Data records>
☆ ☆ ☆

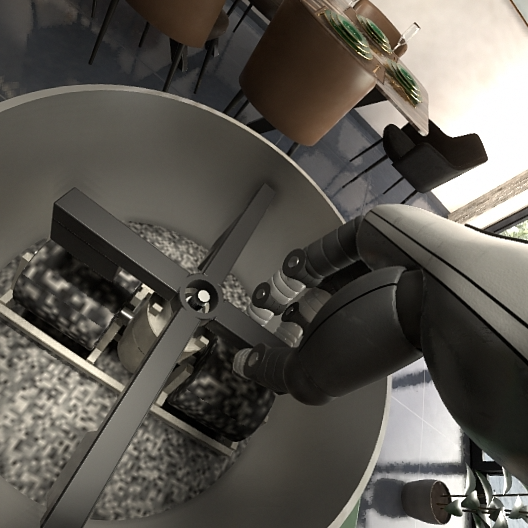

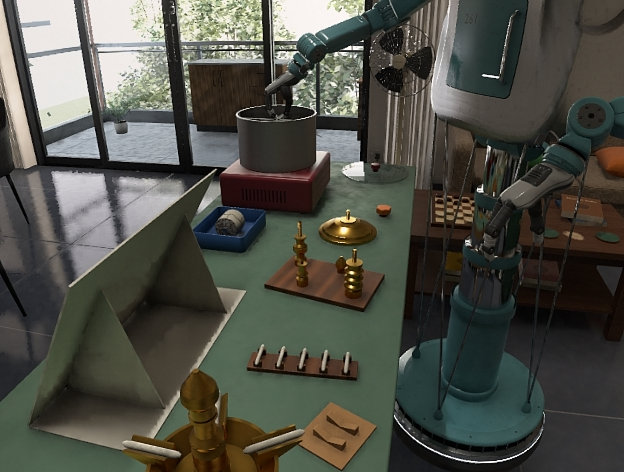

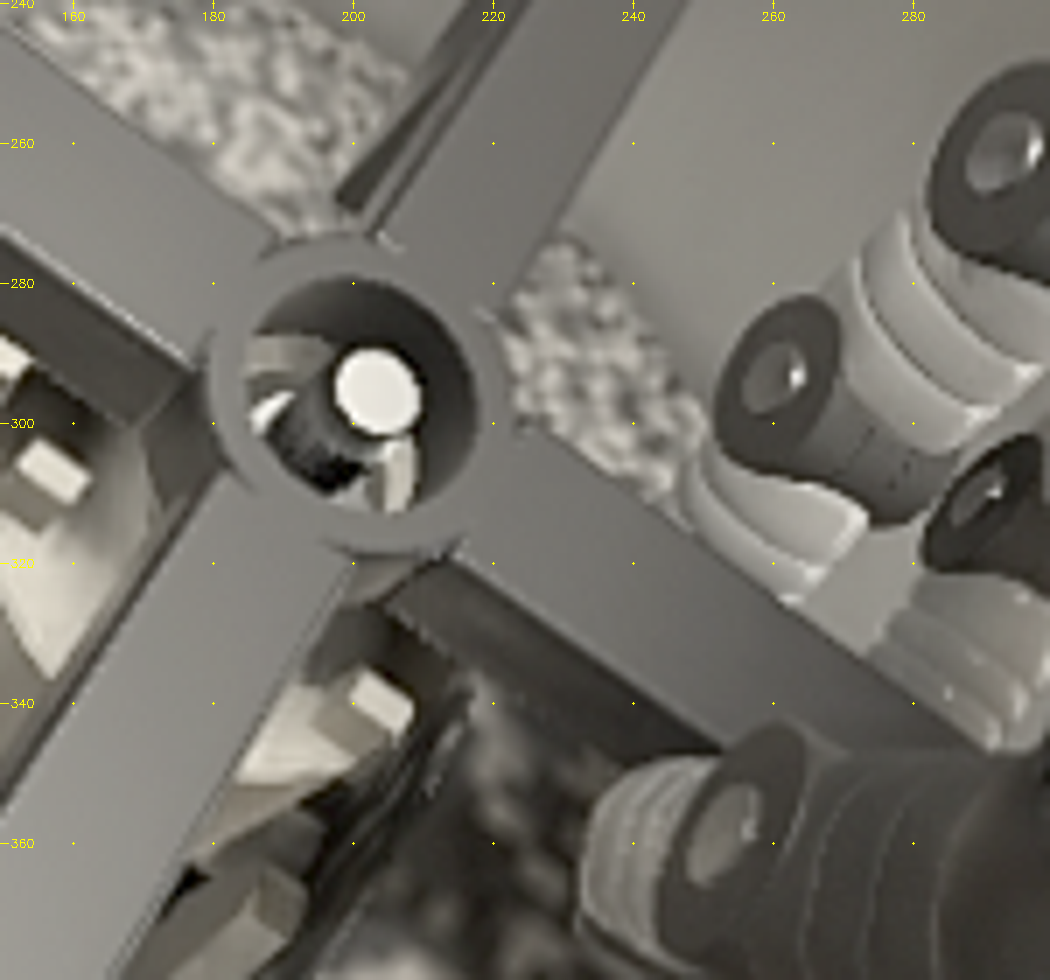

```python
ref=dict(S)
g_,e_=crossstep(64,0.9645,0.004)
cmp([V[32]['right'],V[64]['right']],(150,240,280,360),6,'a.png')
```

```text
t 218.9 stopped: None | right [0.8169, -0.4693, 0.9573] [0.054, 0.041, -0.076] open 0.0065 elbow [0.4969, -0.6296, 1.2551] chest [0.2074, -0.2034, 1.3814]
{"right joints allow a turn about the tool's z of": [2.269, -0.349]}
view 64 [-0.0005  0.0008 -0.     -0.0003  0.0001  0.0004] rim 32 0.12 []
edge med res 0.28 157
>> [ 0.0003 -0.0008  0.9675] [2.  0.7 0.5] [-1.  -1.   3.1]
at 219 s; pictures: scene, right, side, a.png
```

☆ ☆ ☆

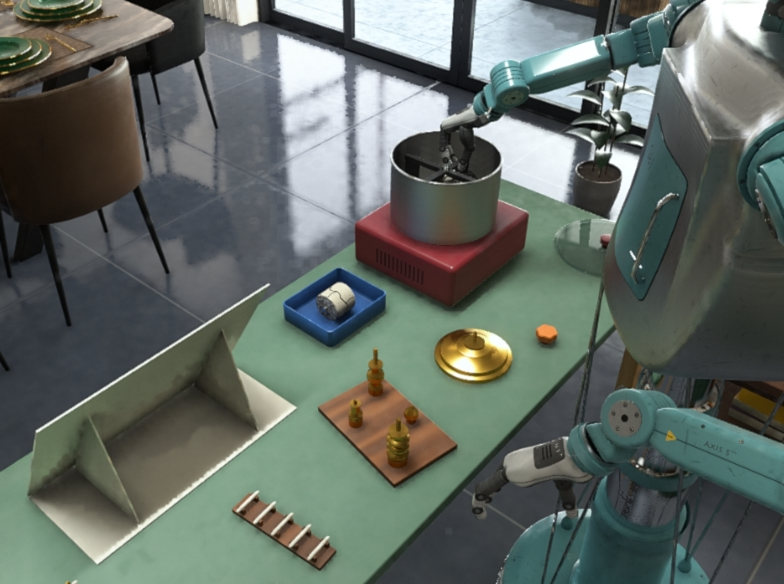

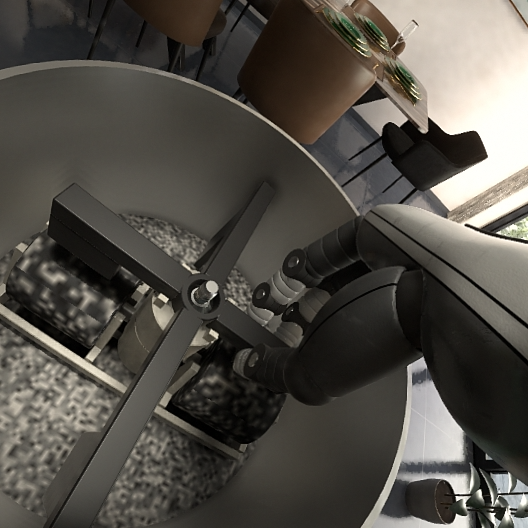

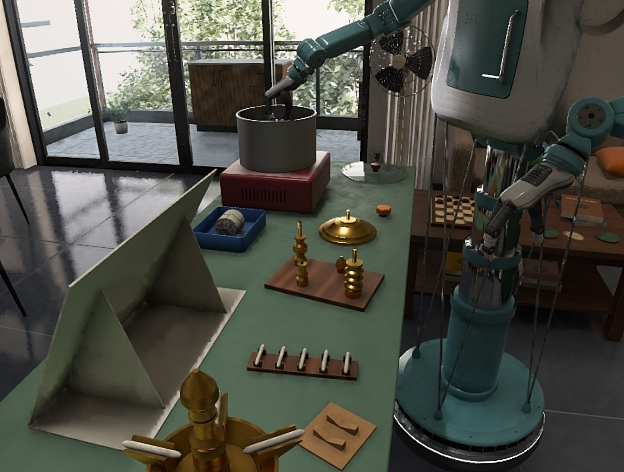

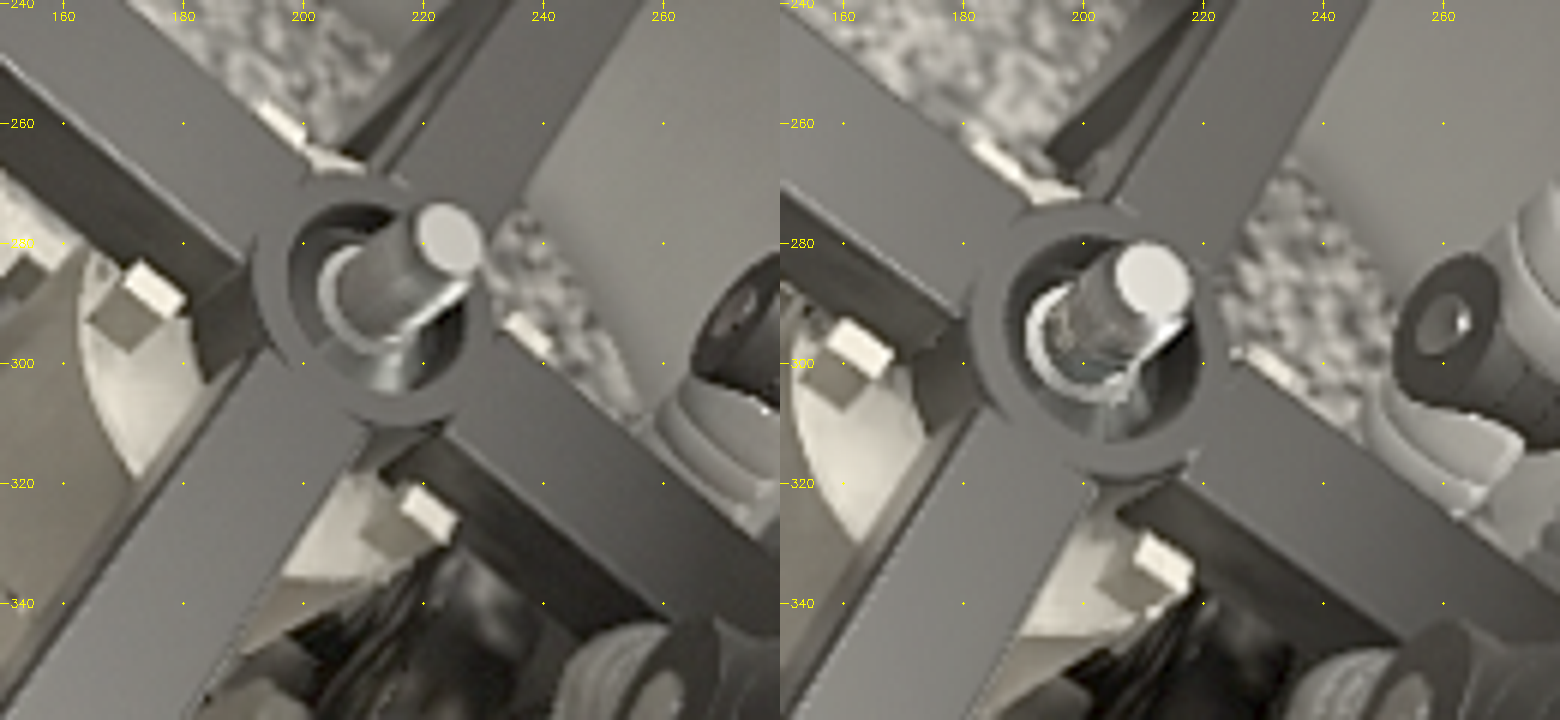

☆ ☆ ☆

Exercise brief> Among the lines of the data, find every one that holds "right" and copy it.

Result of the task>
cmp([V[32]['right'],V[64]['right']],(150,240,280,360),6,'a.png')
t 218.9 stopped: None | right [0.8169, -0.4693, 0.9573] [0.054, 0.041, -0.076] open 0.0065 elbow [0.4969, -0.6296, 1.2551] chest [0.2074, -0.2034, 1.3814]
{"right joints allow a turn about the tool's z of": [2.269, -0.349]}
at 219 s; pictures: scene, right, side, a.png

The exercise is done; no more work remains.